By Karolos Grohmann.
International Olympic Committee (IOC) President Thomas Bach has suggested that instead of offering prize money for Olympic gold medallists in Paris, World Athletics should focus its funding on supporting athletes at the other end of the spectrum.
Athletics broke with a 128-year tradition in April by announcing it would become the first sport to offer $50 000 in prize money for its Olympic champions, starting in Paris this year.
The announcement by World Athletics (WA) President Sebastian Coe, who is also an IOC member but did not discuss his plan with the Olympic body, was welcomed by many athletes.
It was also met with sharp criticism from other international sports federations which accused Coe of failing to consult them prior to his unilateral move.

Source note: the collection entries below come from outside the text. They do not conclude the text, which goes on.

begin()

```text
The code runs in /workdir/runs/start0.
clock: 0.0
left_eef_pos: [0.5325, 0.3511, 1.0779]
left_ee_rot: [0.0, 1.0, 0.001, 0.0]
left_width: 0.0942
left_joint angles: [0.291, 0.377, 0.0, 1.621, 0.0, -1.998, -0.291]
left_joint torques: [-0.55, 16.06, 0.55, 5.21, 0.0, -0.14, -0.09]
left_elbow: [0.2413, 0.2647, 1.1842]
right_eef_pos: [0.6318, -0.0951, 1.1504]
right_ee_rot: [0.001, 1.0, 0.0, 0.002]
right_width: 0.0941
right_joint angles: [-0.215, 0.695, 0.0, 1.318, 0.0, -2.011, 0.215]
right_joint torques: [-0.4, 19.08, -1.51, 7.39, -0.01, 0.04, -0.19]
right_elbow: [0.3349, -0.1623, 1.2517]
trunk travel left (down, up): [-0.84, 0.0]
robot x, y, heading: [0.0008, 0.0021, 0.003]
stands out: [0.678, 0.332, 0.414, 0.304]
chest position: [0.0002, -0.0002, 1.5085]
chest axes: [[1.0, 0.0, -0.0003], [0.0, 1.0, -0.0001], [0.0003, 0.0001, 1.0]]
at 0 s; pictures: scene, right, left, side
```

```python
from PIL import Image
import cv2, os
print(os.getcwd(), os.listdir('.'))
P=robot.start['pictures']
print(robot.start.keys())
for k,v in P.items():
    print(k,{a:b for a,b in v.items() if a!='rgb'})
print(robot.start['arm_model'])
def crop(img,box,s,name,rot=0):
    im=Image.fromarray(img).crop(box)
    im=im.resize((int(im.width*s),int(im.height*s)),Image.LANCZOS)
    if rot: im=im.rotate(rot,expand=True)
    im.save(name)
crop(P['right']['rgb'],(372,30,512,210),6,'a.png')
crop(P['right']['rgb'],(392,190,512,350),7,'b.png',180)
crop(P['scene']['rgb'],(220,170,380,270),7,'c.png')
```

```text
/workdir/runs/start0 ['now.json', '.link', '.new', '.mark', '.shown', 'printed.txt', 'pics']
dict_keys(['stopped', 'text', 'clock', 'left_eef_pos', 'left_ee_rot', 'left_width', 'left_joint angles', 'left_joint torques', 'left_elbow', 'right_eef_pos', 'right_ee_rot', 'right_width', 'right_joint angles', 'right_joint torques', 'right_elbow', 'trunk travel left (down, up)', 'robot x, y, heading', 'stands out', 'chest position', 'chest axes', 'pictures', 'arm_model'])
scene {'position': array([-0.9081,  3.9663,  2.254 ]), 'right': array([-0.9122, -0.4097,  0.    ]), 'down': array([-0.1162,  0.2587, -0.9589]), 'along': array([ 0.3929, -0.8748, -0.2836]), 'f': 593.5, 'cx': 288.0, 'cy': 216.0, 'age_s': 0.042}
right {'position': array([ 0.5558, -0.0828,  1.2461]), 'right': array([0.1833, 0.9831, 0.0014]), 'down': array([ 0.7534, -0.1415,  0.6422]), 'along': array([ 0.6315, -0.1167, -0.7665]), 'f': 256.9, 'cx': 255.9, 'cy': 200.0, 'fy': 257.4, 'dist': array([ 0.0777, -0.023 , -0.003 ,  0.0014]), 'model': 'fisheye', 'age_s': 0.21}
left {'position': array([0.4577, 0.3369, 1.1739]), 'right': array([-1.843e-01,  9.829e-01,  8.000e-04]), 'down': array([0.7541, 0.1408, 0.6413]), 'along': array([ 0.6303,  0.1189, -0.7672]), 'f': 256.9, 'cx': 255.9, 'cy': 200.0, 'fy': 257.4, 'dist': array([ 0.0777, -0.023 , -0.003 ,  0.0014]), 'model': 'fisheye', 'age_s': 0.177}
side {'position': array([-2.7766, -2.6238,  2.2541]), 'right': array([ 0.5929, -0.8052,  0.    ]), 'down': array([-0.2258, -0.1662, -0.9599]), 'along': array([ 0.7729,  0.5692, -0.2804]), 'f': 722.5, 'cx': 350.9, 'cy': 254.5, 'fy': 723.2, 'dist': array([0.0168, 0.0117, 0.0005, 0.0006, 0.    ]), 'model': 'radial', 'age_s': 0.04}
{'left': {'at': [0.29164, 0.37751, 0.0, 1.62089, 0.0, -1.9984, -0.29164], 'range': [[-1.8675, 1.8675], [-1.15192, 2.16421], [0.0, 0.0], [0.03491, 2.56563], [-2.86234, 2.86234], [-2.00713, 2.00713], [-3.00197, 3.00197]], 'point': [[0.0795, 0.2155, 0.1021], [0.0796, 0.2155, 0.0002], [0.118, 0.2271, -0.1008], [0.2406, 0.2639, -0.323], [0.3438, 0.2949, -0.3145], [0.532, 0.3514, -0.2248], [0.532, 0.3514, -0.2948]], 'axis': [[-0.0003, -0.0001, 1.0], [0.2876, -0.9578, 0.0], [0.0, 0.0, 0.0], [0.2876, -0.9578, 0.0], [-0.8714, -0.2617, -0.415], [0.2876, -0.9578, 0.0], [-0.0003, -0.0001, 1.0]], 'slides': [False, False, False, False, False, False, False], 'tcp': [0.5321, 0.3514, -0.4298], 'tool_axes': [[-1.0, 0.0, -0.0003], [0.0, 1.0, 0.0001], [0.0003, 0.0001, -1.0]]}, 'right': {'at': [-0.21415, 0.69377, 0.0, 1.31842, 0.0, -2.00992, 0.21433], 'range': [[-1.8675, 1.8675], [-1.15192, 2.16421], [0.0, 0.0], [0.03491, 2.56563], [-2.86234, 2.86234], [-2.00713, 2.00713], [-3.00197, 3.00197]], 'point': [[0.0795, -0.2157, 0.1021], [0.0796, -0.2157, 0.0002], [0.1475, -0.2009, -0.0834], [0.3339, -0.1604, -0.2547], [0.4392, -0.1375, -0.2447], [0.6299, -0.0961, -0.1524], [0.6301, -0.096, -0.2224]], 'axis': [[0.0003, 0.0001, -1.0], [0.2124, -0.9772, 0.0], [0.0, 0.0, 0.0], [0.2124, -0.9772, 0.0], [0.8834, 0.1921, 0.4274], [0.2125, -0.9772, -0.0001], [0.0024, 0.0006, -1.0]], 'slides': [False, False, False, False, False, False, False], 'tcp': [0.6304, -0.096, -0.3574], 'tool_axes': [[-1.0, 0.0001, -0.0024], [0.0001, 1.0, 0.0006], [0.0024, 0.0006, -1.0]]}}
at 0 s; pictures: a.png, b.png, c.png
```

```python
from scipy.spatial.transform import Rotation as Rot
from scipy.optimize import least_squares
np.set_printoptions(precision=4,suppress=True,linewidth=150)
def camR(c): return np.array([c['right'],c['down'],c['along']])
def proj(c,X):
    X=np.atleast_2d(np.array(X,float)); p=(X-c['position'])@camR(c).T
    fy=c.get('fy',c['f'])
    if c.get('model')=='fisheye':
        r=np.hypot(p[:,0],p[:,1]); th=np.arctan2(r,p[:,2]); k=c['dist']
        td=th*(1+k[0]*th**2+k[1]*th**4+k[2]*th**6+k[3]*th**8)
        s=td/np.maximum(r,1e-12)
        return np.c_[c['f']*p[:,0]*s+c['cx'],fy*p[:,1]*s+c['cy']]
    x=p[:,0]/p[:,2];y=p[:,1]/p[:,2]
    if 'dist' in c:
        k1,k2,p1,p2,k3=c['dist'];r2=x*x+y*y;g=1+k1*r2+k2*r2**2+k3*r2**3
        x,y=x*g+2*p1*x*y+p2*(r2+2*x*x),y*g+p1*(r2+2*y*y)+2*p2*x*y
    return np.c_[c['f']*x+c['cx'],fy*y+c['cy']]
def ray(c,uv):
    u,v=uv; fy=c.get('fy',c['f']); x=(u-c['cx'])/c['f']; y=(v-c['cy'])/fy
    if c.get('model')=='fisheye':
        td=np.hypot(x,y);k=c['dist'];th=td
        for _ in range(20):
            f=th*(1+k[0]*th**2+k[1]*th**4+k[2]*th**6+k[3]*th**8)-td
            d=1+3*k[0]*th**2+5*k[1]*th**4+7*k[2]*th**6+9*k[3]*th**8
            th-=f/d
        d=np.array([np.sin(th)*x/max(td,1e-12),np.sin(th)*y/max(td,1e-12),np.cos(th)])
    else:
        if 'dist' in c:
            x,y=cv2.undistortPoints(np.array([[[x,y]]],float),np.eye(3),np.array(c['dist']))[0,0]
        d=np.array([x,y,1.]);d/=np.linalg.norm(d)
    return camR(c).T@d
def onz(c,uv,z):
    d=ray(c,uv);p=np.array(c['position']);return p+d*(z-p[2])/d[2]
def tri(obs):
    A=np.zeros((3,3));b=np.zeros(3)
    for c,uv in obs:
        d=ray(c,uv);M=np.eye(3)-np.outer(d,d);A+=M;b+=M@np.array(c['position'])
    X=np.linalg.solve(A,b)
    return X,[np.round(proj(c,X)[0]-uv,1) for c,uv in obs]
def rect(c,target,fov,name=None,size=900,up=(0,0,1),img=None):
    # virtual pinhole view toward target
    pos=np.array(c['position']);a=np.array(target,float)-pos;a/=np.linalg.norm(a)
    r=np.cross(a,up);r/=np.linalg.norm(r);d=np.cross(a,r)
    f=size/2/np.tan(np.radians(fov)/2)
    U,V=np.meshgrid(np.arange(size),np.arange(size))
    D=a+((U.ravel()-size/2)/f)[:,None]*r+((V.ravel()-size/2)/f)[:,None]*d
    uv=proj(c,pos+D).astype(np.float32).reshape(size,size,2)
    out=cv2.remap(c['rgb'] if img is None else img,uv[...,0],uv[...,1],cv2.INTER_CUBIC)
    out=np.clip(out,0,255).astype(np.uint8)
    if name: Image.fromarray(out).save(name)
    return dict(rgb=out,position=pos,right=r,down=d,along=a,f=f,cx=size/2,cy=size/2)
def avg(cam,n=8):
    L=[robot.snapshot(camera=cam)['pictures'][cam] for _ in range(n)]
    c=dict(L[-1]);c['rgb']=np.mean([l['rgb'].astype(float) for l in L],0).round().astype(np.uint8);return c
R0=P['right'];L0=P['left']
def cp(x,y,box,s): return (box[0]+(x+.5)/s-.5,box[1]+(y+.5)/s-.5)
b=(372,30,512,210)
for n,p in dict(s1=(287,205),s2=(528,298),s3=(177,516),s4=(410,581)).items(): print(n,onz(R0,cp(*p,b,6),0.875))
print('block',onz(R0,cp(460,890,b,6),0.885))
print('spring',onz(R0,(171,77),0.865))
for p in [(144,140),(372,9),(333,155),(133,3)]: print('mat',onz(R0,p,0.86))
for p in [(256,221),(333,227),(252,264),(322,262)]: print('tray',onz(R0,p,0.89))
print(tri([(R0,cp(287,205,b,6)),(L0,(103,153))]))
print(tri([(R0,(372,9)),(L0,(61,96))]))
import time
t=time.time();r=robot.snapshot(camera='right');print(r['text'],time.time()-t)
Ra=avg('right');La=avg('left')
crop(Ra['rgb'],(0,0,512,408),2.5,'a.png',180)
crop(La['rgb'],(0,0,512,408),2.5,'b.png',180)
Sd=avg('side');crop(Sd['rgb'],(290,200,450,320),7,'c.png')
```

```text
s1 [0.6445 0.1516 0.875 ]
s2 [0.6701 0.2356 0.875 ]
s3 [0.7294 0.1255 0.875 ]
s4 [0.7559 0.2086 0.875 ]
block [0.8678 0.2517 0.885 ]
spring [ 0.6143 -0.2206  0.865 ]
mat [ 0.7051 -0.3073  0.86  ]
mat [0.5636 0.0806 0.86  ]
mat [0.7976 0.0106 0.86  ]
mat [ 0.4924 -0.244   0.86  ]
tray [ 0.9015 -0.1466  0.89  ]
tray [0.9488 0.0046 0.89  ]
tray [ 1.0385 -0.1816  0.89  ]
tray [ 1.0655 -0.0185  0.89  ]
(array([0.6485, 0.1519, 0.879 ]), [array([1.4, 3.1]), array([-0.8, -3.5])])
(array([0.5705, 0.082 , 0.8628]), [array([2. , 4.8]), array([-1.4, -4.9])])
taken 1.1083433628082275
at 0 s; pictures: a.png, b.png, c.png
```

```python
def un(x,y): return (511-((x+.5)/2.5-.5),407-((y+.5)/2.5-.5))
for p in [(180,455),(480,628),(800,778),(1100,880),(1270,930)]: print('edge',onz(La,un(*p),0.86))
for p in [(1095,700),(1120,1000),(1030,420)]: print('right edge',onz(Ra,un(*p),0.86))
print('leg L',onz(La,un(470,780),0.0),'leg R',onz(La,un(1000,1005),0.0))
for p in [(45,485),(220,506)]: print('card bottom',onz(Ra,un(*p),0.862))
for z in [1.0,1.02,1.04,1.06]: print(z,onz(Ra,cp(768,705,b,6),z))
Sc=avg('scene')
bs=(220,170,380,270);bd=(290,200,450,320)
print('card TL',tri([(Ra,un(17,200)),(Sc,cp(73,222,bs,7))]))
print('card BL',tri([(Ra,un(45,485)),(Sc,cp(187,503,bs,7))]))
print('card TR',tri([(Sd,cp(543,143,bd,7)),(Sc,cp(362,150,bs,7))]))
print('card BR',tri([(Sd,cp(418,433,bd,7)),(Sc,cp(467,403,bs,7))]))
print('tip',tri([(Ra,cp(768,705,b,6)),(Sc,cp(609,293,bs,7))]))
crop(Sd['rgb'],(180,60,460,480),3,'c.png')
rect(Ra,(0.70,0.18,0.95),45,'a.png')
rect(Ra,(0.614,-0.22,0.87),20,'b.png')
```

“This is not a discussion about prize money because prize money exists for decades,” Bach said in an online media roundtable on Friday.
“My (fencing) teammates and I in 1976, we received prize money for our gold medal through the foundation supported by the national Olympic Committee (of Germany). In the meantime this is more or less common practice among NOCs.”
Bach said while sponsors, governments or private institutions could provide payments to athletes for Olympic success, the role of an international sports federation was not that.
“This question in principle is a question of how to support the athletes best,” Bach said.
Financial Wellbeing
Coe told reporters at the World Athletics Relays Bahamas on Friday that WA must take an active role in supporting its athletes’ financial wellbeing.
“It’s a balance and we’ve put a lot of money into development and integrity – much more, actually, than we earmarked for our prize money and that’s the way it should be,” he said.
“I can’t just keep standing up and saying ‘we’re growing the sport and we’re bringing new sponsors on board’. The athletes have to see some connection between growing the sport and their own wellbeing and welfare.”
Bach said he expected the Paris Games, starting on July 26, to be secure despite the wars in Ukraine and Gaza and he was not expecting protests on the field of play, or athletes refusing to compete against those from other nations for political reasons.
“All indicators are showing that the whole world wants to participate and that the athletes who are coming will compete in full respect of the Olympic Charter,” he said.
The IOC has been supporting the Israeli and Palestinian Olympic committees and should Palestinian athletes fail to qualify they would receive invitations as part of the Games’ universality quotas.
“This is what we are working for and this is why we are supporting both NOCs and supporting in particular the Palestinian athletes who have not qualified on the field of play,” Bach said.
The Russian Olympic Committee was suspended last year after it recognised regional organisations from four territories annexed from Ukraine.
Russian and Belarusian athletes will compete in Paris but as neutrals without their flag, anthem or national emblems.